Presidente della Regione Basilicata, Vito Bardi, l'Organizzazione mondiale della Sanità con questo slogan definisce la strategia corretta per diminuire la mortalità legata al Covid19.
Da cittadina lucana costretta ad emigrare e da futuro medico sento il dovere di esprimerLe tutto il mio rammarico per la gestione dell'emergenza in questa Terra che non è la Sua, ma che Lei è chiamato a governare.
Nell’ ultima settimana abbiamo perso 14 concittadini, alcuni dei quali privi di comorbidità e che quindi si sarebbero potuti salvare se solo fosse stato fatto loro un tampone in tempi ragionevoli, ai primi sintomi, durante quella che viene definita la fase virale della malattia.
A chi dobbiamo dare la colpa per queste perdite? Ci è stato risposto che mancano i tamponi, le risorse, allora mi chiedo e Le chiedo Presidente come sia possibile che in una Terra come la nostra, ricca di petrolio, sfruttata e violentata, non ci siano i fondi per far fronte ad un campione di persone così piccolo.
Sono terrorizzata dal vuoto etico e morale che dilaga prorompente tra le istituzioni(volutamente in lettera minuscola) ma ancora di più dalla mancanza ad oggi, in piena emergenza, di un disegno emergenziale pragmatico.

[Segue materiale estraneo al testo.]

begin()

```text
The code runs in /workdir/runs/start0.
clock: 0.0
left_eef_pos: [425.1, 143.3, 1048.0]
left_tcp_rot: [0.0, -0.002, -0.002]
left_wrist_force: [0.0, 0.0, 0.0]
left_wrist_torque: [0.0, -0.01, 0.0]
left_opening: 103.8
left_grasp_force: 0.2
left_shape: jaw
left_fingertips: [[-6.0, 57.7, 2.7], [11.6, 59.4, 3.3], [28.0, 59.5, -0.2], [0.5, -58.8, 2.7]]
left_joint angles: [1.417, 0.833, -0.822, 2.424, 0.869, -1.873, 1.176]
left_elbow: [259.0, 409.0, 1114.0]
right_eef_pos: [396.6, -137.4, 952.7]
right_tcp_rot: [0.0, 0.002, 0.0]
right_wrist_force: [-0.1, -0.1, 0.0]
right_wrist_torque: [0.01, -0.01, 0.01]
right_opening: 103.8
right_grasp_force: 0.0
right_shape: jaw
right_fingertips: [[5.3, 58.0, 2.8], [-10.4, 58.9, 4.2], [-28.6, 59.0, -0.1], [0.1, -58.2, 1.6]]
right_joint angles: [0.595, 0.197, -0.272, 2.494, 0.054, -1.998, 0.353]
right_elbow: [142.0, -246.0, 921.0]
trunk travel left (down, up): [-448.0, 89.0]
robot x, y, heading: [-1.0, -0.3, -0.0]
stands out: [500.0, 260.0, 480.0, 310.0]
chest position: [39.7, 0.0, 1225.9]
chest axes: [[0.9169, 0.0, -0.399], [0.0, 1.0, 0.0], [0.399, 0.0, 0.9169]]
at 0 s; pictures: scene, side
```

Non possiamo essere sordi e ciechi di fronte a 14 morti potenzialmente evitabili che pesano sul cuore della nostra piccola comunità, non ci può essere richiamo al perdono di fronte alla superficialità che causa ritardi diagnostici e costringe all'ingresso in una terapia intensiva da cui non si fa più ritorno.

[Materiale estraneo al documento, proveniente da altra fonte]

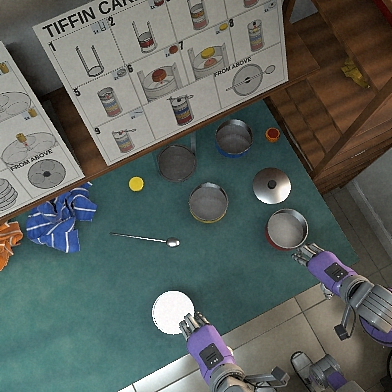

E domani chiediamoci anche il perchè di questo viaggio di sola andata, non sarà forse perchè il posto ricoperto è stato "conquistato" senza il minimo sforzo e questo autorizza a sentirsi i migliori senza bisogno di confronto?
Non possiamo spostare il problema alla periferia del nostro campo visivo facendoci investire da una fallace positività che in questo momento appartiene solo agli stolti.
Presidente adesso più che mai la nostra Terra ha bisogno di un Leader che lotti con noi e per noi, che gestisca il panico e lo smarrimento con ferma autorità e sentita partecipazione.
E' il momento di dare risposte concrete ai cittadini che l'hanno votata e anche a quelli che non l'hanno fatto, perchè questa battaglia non può e non deve avere colore politico ma deve essere guidata dal buon senso, dal duro lavoro e dalla competenza che richiama Fiducia.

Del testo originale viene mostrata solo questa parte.